航空ルートは自由が限られ、待ち伏せを受けやすい。

この港の近くには一度大阪付近にまで移動してから、外国に向かうコンテナ船があるのだが、それを利用する。

大阪に向かう途中で小舟を使って、シズオカエリアか、アイチエリアに向かう。そこまで行けば、そのまま、車を使い、日本海側に向かう。

執行部の主な活動地域は大都市を中心としている。

奴らの目が届きづらい場所は必然的に田舎の方になる。

とは言っても、どのような場所にも都市や街はあり、そこには必ず執行部の詰め所やら事務所があるのだが…。


「おい、どうだ?」

「ダメだ…港の周囲にもう執行部が居る…」

「くっそ…あいつらは駅の方で袮萌が相手してるんじゃないのかよ」

「一先ず、袮萌に連絡しよう。あそこまで人数が多いと突破できるかわからない…」


電車に乗り、港に近い駅にまで来たところで予定通り、袮萌と"イリス"の数人が執行部相手に囮として騒ぎを起こした。その騒ぎを隠れ蓑に俺たちと赤翼親子は船に乗るはずだったのだが、港の周囲には執行部の人間が予想よりも多く居た。


何も執行部の人間、執行者が一人も居ないとは思っていなかった。海上のルートを警戒して五人ほどこちらに向かってくるとは思っていたし、それを突破できると判断してこの計画を立てていた。

白いスーツ姿の執行者は確認できるだけで十五人ほど。突破しようと戦闘を始めれば、さらに十人くらい集まってくることを含めれば、突破は不可能に近い。


赤翼さんの様子を見れば、ここからどうするのか、自分たちが無事に逃げ切れるのか不安な表情が隠しきれていなかった。
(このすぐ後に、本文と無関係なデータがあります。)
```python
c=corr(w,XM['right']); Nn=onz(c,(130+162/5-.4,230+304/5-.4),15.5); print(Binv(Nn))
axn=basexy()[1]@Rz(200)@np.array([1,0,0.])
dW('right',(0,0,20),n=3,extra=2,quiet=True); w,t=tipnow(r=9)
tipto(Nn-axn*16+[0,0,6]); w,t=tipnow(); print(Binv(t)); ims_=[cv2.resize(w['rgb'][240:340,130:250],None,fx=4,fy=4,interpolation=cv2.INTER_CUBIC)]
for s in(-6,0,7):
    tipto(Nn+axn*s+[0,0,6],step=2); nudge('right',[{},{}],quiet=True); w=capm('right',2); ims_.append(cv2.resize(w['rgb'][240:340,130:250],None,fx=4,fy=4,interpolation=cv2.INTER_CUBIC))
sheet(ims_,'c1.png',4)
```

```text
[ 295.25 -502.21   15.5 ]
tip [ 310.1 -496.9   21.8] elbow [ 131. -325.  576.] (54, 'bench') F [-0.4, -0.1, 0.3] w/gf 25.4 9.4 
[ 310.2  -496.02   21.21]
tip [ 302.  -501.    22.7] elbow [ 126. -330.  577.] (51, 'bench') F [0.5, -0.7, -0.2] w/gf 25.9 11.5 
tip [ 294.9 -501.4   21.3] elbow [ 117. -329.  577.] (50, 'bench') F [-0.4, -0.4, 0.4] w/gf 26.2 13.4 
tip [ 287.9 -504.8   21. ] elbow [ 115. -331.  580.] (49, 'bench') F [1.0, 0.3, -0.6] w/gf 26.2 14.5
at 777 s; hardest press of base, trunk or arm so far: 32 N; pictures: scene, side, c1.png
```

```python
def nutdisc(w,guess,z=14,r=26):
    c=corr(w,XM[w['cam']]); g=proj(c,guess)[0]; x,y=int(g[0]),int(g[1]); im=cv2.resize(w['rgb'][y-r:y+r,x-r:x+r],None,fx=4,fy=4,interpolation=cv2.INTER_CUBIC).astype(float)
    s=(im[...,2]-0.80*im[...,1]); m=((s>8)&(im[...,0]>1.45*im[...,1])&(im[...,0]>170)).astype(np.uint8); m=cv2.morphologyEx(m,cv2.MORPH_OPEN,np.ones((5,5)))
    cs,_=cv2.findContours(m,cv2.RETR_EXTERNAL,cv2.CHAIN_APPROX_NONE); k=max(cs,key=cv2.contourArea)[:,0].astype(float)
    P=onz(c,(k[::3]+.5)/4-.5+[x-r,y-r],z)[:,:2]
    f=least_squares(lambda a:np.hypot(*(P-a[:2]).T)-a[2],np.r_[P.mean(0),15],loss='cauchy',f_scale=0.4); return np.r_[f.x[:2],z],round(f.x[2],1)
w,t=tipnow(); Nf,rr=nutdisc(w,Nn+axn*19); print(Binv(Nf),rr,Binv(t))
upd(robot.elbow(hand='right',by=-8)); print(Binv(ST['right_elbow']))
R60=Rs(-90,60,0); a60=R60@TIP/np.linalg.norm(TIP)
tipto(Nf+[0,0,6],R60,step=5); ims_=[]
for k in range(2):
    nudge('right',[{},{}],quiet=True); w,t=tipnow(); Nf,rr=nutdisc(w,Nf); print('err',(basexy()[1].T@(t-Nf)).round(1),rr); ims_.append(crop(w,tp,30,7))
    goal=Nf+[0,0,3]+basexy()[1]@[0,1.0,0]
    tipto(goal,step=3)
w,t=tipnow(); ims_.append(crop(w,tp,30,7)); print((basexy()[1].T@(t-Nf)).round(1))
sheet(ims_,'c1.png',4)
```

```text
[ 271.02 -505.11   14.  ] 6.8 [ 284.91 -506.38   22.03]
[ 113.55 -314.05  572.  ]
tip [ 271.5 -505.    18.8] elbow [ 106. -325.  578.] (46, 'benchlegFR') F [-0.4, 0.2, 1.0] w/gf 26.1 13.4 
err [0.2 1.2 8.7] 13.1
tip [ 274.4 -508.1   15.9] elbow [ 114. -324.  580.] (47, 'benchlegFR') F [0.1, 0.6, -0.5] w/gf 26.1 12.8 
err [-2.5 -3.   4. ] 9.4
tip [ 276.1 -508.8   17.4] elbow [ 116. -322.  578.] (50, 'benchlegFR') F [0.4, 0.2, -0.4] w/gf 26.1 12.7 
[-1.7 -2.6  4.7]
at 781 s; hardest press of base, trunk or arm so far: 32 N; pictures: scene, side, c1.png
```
それでも、パニックになっていない限り、腹が座っているというか、覚悟ができていそうだ。

娘に関しては…必死に声を上げないようにしているようだが。


「よし、繋がった。袮萌。そっちはどうなってる?ちゃんと誘き寄せれてるのか?」


先ほどからずっと端末を使って囮役の袮萌に状況を確かめようとしていたが、やっと繋がったようだ。


「…しんどいかな。もう何十人と倒してるに、まだまだ、湧いて出てくる…っ…!邪魔だっての!」


端末に耳を近づければ、袮萌の荒い呼吸音と風が空を切る爆発するような音、人の痛みに苦しむ声に怒鳴り散らかす声が混ざり合った戦場の音が伝わってくる。


「港に執行者どもがいるんだ。人数が多くて、突破できそうにもない。こっちに何人か回せるか?」

「到底無理。なんなら、さっきこっちで三人死んだんだよ?こっちだって数多くてそれどころじゃない」

「三人…?!んじゃ…どうすりゃいいんだよ…」


何故ここまで相手の数が多い?赤翼さんは特段、名のある人外でもなければ、奴らが目の敵にするような異能犯罪者でもない。

殺されたという父親か?

いや、「郡狼」に所属していたとはいえ、一般的な構成員だと聞いていた。幹部でもない人物の家族をそこまで付け狙うか?


相方は袮萌との通話、そして俺はいつもと違う今の状態の謎に思考が逸れていた。その時に。


「あ、危ないっ!」


赤翼さんの警告の言葉に青年二人は素早く反応して、上空から無慈悲に振り下ろされるナイフを紙一重で回避する。二人はそのまま流れるようにそれぞれが"人狼"、もう一人が"亡霊"としての力を解き放つ。


「おっらぁっ!」

「"影迎"…」


上空から強襲してした人物に対して、それぞれが人狼の筋骨隆々の片腕へと変化した拳での殴打と、鋭い刃物と化した影を闇夜に紛れさせて突き刺そうとする。

闇に紛れ込む暗器は逆にナイフで叩き落とされ、地面を蹴った人物は振るわれた拳をさらに足場にして高く飛び、亡霊の青年の上を通って、路地の入り口付近に着地する。


「逃げるぞ…!港は無理だ…!」

「くっそ…赤翼さん!ちゃんとついてきて!莉亜ちゃんも!」

「う、うん…!」


赤翼さんと莉亜ちゃんを二人で挟むような形を取り、港から離れるように走り出す。

奇襲を仕掛けてきた人物は輝くような金色の瞳が闇を切り裂きながら急接近する。


「はぁっ!」

「死んでっ!」


壁を足場にピンポールのように軌道を取りながら滅多刺しにしようとする鍵爪がナイフを弾き返す。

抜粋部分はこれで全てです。